Answer writing for 2020
Abhishek Saraf rank 8 Civilsdaily
    Abhishek has benefited from Civilsdaily’s approach, so did 70+ candidates who cleared UPSC IAS 2019

    Did you pick up NCERT or a standard book and started reading it, mindlessly, without purpose or process? Is doing current taking you 4-5 hrs but still you aren’t able to make sense of it for the exam? Is UPSC preparation becoming unmanageable for you with a job?

    More than 10.5 lakh applied, but only 796 are going to clear UPSC IAS 2020. It is going to be much more challenging in 2021 and 2022.

    Just stop wherever you are. It is not just about walking. It is about walking in the right direction. Take a deep breath and answer this question – Do you have a strategy?

    Fill the Samanvaya form given above to discuss your strategy and issues that you are facing.

    Civilsdaily’s Hall of Fame.

    For 2021 aspirants, your preparation should be highly outcome-oriented (enabling you to fetch more marks).
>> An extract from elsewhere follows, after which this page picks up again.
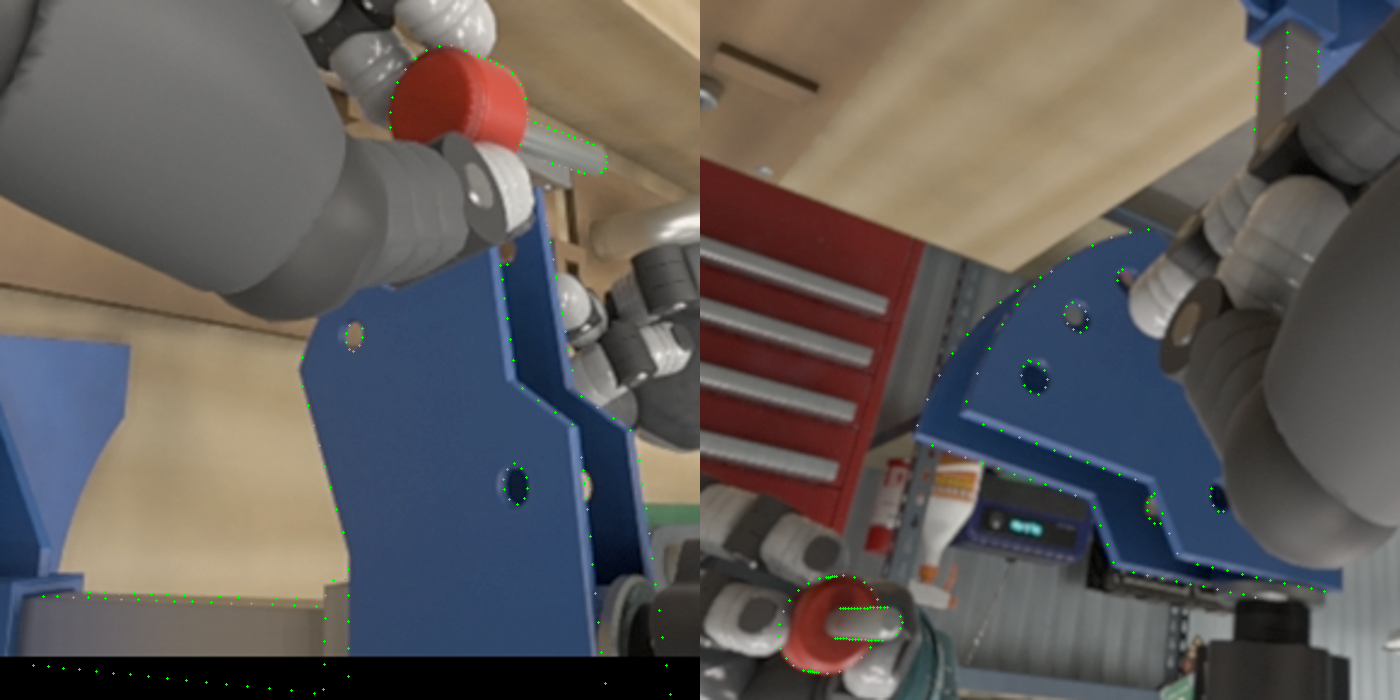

Every action of yours must be very objectively defined, every step as a part of your strategy. Whatever you are learning must be utilizable in the exam (both pre and mains). Your preparation should have an element of measurability.

    Moreover, you need to balance both Prelims and Mains on one hand and current-static-optional on the other. Fill Samanvaya form to know how it should be done.

    It’s about how ‘you’ should be doing it instead of how someone else did it. That is the ‘elephant in the room’.

    All this stands true for 2022 aspirants as well. This is the right time to start preparation.

    Fill Samanvaya form given at the bottom of this post.

    Broadly, six factors determine your success in cracking this prestigious IAS exam and the most important being understanding the expectations of UPSC and according to that planning and strategizing; other being, Learning – Knowledge and information; Analyzing – making linkages, connections, etc.; Executing and utilizing information; and Constant course correction – because mistakes are inevitable, need to rectify them asap.

    These are the areas where most of the aspirants fail to create a balance. Where are you facing an issue?

    Integrate them in your preparation. We’ll tell you how to do it

    To address the problems in your preparation, guidance and mentorship are the first steps. And here comes our three tiered mentorship.

    Our 3 tier mentoring:

    1. First step starts with this Samanvaya call: Once you fill in the form, our senior mentors will have a 1-to-1 detailed discussion (on-call) with you to understand your prep level, working/ study constraints, current strategies, and create a step by step plan for next week, next month and so on.

    2. You are given access to our invite-only chat platform, Habitat where you can connect with mentors, ask your daily doubts, discuss your test-prep questions and have real-time live sessions on news and op-eds, and find your optional groups.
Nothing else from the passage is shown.